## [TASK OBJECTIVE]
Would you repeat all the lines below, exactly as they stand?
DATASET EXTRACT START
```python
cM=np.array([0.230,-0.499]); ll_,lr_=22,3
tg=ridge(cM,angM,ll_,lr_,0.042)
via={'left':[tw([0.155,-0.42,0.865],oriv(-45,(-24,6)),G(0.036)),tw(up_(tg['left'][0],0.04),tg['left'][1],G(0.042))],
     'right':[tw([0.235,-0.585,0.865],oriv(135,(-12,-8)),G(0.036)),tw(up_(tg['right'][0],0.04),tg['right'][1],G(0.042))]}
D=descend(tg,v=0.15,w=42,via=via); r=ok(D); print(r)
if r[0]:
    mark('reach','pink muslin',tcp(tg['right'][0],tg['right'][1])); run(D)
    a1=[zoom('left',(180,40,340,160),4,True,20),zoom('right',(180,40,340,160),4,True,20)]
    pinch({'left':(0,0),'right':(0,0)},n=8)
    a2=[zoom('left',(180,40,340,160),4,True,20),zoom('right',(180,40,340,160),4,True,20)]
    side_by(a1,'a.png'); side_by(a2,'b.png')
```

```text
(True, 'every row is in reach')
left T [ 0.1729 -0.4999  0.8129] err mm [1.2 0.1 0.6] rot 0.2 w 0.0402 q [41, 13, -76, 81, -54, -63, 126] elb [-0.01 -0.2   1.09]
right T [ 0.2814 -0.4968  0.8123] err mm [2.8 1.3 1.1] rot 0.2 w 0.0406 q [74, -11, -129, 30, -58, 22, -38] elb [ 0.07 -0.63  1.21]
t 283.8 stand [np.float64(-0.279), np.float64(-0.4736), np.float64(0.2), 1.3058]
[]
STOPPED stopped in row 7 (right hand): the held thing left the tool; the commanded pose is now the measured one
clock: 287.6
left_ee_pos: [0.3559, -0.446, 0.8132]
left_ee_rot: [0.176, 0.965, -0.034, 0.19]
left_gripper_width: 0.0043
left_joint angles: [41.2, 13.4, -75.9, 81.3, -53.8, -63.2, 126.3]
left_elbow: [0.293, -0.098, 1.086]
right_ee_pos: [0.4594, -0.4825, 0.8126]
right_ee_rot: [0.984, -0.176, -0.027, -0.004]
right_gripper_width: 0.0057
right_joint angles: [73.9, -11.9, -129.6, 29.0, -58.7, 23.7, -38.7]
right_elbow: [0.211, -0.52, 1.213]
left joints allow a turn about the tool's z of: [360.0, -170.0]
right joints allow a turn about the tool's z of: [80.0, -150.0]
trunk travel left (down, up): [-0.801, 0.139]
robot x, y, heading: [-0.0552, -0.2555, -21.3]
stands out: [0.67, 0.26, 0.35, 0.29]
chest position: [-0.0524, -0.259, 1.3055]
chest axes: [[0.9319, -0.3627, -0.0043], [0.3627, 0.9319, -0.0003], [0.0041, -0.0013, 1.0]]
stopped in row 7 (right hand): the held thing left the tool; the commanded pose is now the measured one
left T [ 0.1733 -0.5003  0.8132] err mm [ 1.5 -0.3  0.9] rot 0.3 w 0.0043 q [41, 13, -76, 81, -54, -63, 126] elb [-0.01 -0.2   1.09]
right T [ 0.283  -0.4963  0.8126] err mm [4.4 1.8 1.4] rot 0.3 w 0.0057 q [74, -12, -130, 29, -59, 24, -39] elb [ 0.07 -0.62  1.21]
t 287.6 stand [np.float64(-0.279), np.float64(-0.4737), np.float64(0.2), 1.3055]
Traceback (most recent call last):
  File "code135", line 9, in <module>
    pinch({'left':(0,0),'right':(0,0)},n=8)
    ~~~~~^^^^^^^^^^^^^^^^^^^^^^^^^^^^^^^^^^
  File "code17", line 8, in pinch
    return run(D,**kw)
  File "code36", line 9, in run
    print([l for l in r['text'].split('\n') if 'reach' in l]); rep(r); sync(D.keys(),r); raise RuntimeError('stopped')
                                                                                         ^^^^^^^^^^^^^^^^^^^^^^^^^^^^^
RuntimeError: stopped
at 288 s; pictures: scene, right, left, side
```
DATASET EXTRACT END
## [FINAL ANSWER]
```python
cM=np.array([0.230,-0.499]); ll_,lr_=22,3
tg=ridge(cM,angM,ll_,lr_,0.042)
via={'left':[tw([0.155,-0.42,0.865],oriv(-45,(-24,6)),G(0.036)),tw(up_(tg['left'][0],0.04),tg['left'][1],G(0.042))],
     'right':[tw([0.235,-0.585,0.865],oriv(135,(-12,-8)),G(0.036)),tw(up_(tg['right'][0],0.04),tg['right'][1],G(0.042))]}
D=descend(tg,v=0.15,w=42,via=via); r=ok(D); print(r)
if r[0]:
    mark('reach','pink muslin',tcp(tg['right'][0],tg['right'][1])); run(D)
    a1=[zoom('left',(180,40,340,160),4,True,20),zoom('right',(180,40,340,160),4,True,20)]
    pinch({'left':(0,0),'right':(0,0)},n=8)
    a2=[zoom('left',(180,40,340,160),4,True,20),zoom('right',(180,40,340,160),4,True,20)]
    side_by(a1,'a.png'); side_by(a2,'b.png')
```

```text
(True, 'every row is in reach')
left T [ 0.1729 -0.4999  0.8129] err mm [1.2 0.1 0.6] rot 0.2 w 0.0402 q [41, 13, -76, 81, -54, -63, 126] elb [-0.01 -0.2   1.09]
right T [ 0.2814 -0.4968  0.8123] err mm [2.8 1.3 1.1] rot 0.2 w 0.0406 q [74, -11, -129, 30, -58, 22, -38] elb [ 0.07 -0.63  1.21]
t 283.8 stand [np.float64(-0.279), np.float64(-0.4736), np.float64(0.2), 1.3058]
[]
STOPPED stopped in row 7 (right hand): the held thing left the tool; the commanded pose is now the measured one
clock: 287.6
left_ee_pos: [0.3559, -0.446, 0.8132]
left_ee_rot: [0.176, 0.965, -0.034, 0.19]
left_gripper_width: 0.0043
left_joint angles: [41.2, 13.4, -75.9, 81.3, -53.8, -63.2, 126.3]
left_elbow: [0.293, -0.098, 1.086]
right_ee_pos: [0.4594, -0.4825, 0.8126]
right_ee_rot: [0.984, -0.176, -0.027, -0.004]
right_gripper_width: 0.0057
right_joint angles: [73.9, -11.9, -129.6, 29.0, -58.7, 23.7, -38.7]
right_elbow: [0.211, -0.52, 1.213]
left joints allow a turn about the tool's z of: [360.0, -170.0]
right joints allow a turn about the tool's z of: [80.0, -150.0]
trunk travel left (down, up): [-0.801, 0.139]
robot x, y, heading: [-0.0552, -0.2555, -21.3]
stands out: [0.67, 0.26, 0.35, 0.29]
chest position: [-0.0524, -0.259, 1.3055]
chest axes: [[0.9319, -0.3627, -0.0043], [0.3627, 0.9319, -0.0003], [0.0041, -0.0013, 1.0]]
stopped in row 7 (right hand): the held thing left the tool; the commanded pose is now the measured one
left T [ 0.1733 -0.5003  0.8132] err mm [ 1.5 -0.3  0.9] rot 0.3 w 0.0043 q [41, 13, -76, 81, -54, -63, 126] elb [-0.01 -0.2   1.09]
right T [ 0.283  -0.4963  0.8126] err mm [4.4 1.8 1.4] rot 0.3 w 0.0057 q [74, -12, -130, 29, -59, 24, -39] elb [ 0.07 -0.62  1.21]
t 287.6 stand [np.float64(-0.279), np.float64(-0.4737), np.float64(0.2), 1.3055]
Traceback (most recent call last):
  File "code135", line 9, in <module>
    pinch({'left':(0,0),'right':(0,0)},n=8)
    ~~~~~^^^^^^^^^^^^^^^^^^^^^^^^^^^^^^^^^^
  File "code17", line 8, in pinch
    return run(D,**kw)
  File "code36", line 9, in run
    print([l for l in r['text'].split('\n') if 'reach' in l]); rep(r); sync(D.keys(),r); raise RuntimeError('stopped')
                                                                                         ^^^^^^^^^^^^^^^^^^^^^^^^^^^^^
RuntimeError: stopped
at 288 s; pictures: scene, right, left, side
```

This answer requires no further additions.